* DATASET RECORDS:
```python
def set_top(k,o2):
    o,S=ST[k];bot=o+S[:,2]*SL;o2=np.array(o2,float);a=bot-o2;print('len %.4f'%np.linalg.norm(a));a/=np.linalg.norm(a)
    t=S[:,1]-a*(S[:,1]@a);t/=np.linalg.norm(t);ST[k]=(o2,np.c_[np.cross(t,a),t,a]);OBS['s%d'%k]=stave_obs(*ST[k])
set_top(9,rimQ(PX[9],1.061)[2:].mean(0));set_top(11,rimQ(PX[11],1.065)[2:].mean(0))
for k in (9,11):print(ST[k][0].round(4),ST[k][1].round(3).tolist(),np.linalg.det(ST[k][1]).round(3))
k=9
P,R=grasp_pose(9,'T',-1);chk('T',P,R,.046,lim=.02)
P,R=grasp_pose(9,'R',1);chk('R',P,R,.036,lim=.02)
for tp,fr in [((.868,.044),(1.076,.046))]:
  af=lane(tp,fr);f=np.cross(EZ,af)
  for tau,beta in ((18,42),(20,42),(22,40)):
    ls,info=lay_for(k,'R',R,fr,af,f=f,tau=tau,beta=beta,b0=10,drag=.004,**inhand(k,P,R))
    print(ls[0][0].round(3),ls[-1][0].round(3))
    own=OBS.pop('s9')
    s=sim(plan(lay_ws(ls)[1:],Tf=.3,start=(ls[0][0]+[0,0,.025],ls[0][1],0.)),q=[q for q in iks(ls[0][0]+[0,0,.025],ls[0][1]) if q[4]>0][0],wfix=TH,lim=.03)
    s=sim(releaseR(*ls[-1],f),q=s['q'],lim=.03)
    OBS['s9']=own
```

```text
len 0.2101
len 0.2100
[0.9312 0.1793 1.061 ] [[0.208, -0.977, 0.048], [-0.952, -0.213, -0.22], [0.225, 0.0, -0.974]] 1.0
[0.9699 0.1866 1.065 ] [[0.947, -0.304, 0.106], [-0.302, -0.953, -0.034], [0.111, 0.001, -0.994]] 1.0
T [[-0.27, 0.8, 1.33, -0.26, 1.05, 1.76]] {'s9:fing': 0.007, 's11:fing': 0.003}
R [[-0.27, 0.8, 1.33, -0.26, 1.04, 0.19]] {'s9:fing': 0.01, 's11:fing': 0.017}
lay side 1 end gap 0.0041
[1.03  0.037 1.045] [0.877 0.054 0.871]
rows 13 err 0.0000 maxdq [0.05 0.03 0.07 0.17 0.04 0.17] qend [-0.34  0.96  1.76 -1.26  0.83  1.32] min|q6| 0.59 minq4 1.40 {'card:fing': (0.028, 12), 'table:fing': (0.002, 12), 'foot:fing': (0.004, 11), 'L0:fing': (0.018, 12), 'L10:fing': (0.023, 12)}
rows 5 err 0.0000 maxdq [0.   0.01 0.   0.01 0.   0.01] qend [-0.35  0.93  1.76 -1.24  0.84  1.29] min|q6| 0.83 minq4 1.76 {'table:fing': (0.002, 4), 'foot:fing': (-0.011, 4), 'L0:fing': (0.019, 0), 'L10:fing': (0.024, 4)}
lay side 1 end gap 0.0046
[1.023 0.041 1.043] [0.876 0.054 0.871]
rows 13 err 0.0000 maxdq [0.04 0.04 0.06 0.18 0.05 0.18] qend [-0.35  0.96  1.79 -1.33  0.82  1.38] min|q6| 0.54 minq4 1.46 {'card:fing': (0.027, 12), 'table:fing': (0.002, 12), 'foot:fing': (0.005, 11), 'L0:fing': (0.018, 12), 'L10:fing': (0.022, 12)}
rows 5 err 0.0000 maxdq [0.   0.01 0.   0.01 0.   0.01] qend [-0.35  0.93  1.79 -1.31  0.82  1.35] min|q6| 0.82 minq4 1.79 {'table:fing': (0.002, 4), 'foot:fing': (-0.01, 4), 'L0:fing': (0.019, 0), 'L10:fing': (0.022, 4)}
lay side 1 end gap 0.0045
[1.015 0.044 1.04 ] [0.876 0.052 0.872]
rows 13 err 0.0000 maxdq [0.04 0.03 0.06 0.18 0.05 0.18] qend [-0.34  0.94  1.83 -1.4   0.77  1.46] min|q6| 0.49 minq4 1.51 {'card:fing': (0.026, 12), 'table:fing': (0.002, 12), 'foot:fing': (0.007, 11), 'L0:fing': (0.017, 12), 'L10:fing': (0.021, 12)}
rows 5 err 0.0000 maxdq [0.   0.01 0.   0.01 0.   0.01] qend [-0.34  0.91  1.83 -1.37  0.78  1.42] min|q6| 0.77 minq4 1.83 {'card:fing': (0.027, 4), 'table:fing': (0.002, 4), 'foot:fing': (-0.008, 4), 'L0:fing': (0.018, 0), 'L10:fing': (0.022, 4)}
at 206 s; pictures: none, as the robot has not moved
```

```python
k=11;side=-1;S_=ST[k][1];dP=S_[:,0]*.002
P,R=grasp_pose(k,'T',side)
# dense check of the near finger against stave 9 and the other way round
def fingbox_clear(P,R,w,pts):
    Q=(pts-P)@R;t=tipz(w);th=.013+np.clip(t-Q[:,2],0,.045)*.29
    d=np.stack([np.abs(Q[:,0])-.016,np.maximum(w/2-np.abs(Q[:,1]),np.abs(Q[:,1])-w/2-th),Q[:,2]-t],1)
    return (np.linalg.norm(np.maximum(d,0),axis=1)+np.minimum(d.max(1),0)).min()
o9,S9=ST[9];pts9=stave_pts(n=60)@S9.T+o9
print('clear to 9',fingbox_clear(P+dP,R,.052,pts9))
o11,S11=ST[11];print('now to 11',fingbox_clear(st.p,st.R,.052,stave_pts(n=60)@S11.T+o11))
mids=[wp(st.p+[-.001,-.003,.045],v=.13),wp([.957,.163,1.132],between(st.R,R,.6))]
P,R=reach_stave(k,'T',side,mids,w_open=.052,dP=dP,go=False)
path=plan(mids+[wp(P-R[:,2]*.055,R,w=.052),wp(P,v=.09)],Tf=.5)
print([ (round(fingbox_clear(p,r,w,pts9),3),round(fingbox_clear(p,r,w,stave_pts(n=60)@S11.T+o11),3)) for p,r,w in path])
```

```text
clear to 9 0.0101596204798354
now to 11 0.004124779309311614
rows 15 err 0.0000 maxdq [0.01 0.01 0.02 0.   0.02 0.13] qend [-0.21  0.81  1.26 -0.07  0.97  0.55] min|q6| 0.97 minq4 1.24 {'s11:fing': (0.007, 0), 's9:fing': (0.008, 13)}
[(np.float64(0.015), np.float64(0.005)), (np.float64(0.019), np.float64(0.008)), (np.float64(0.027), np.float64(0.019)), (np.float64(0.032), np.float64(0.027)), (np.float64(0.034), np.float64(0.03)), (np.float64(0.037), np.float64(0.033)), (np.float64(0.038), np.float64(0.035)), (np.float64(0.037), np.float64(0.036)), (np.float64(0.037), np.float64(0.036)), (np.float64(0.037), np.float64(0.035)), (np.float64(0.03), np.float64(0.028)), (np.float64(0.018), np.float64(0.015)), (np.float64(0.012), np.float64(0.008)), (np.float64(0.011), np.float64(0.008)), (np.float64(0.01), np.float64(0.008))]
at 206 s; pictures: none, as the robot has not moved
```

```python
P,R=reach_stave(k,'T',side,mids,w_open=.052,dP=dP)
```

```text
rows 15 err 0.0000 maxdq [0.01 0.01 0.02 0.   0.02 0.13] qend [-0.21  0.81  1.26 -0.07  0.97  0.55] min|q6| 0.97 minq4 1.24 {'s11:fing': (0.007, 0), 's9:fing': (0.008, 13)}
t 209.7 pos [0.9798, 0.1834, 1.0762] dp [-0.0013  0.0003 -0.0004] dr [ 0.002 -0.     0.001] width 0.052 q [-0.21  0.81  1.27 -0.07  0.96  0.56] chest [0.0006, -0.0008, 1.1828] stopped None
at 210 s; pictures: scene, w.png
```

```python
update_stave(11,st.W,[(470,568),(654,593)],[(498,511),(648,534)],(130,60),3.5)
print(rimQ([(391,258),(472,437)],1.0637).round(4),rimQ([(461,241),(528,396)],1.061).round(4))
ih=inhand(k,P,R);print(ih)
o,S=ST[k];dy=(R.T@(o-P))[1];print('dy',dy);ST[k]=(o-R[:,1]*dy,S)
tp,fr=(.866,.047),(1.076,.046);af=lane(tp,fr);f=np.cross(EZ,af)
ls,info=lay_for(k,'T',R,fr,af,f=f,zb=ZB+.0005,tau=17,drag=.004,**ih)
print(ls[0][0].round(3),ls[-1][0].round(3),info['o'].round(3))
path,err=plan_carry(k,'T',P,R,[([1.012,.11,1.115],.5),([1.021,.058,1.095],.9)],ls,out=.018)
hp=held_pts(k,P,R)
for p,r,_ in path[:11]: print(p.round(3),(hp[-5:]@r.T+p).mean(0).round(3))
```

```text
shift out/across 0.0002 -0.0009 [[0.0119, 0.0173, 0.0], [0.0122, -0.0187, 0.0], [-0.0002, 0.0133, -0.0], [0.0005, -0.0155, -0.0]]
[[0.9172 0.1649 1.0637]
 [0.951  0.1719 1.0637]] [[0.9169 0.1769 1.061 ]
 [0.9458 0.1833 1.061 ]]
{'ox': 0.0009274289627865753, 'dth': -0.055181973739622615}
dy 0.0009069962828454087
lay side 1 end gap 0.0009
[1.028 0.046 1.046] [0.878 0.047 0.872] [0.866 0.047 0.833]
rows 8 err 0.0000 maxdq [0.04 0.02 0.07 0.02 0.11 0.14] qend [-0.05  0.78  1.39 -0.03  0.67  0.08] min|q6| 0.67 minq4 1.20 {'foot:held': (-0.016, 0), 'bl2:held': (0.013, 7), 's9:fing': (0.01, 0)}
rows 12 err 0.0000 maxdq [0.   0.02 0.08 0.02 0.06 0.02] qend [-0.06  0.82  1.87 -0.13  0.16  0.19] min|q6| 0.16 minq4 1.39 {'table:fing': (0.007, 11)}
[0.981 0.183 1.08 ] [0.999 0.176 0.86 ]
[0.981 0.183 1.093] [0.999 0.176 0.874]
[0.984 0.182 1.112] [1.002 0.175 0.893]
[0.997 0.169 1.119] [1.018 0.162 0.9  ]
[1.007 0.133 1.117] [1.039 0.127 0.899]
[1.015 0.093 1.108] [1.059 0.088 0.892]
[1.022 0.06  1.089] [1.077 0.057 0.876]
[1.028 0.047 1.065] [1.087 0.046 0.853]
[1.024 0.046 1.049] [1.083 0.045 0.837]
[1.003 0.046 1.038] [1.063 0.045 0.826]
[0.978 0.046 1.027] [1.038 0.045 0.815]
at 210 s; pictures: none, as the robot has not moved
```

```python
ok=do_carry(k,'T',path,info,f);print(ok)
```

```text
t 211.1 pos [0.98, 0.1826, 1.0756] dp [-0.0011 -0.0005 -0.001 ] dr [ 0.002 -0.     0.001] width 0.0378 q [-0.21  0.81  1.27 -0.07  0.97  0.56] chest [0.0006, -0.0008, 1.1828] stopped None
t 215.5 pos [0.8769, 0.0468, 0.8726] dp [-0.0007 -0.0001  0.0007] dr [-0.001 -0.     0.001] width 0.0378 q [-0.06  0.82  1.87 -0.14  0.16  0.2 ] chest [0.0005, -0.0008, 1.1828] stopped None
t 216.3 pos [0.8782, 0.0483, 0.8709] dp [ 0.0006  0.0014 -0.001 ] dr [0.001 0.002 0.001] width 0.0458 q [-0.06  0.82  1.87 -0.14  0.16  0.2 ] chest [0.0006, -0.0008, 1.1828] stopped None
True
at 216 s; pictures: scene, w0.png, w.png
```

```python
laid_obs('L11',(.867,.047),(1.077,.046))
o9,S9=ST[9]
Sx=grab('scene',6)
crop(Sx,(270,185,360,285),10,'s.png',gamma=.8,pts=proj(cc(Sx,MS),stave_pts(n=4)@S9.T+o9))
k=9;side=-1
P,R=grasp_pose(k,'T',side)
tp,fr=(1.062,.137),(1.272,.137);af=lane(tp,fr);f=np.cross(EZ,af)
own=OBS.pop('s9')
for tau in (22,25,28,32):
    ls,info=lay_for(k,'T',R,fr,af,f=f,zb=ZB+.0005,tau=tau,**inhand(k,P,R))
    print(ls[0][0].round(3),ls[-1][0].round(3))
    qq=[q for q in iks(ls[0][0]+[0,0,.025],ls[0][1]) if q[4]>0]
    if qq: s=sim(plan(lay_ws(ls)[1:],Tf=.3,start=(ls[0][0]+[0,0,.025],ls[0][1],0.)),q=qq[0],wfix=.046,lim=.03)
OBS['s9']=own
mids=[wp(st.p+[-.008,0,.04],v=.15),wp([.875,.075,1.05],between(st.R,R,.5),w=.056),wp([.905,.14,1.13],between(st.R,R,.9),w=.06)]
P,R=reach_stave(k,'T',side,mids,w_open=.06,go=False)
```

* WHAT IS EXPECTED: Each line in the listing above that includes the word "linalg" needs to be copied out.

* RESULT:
    o,S=ST[k];bot=o+S[:,2]*SL;o2=np.array(o2,float);a=bot-o2;print('len %.4f'%np.linalg.norm(a));a/=np.linalg.norm(a)
    t=S[:,1]-a*(S[:,1]@a);t/=np.linalg.norm(t);ST[k]=(o2,np.c_[np.cross(t,a),t,a]);OBS['s%d'%k]=stave_obs(*ST[k])
for k in (9,11):print(ST[k][0].round(4),ST[k][1].round(3).tolist(),np.linalg.det(ST[k][1]).round(3))
    return (np.linalg.norm(np.maximum(d,0),axis=1)+np.minimum(d.max(1),0)).min()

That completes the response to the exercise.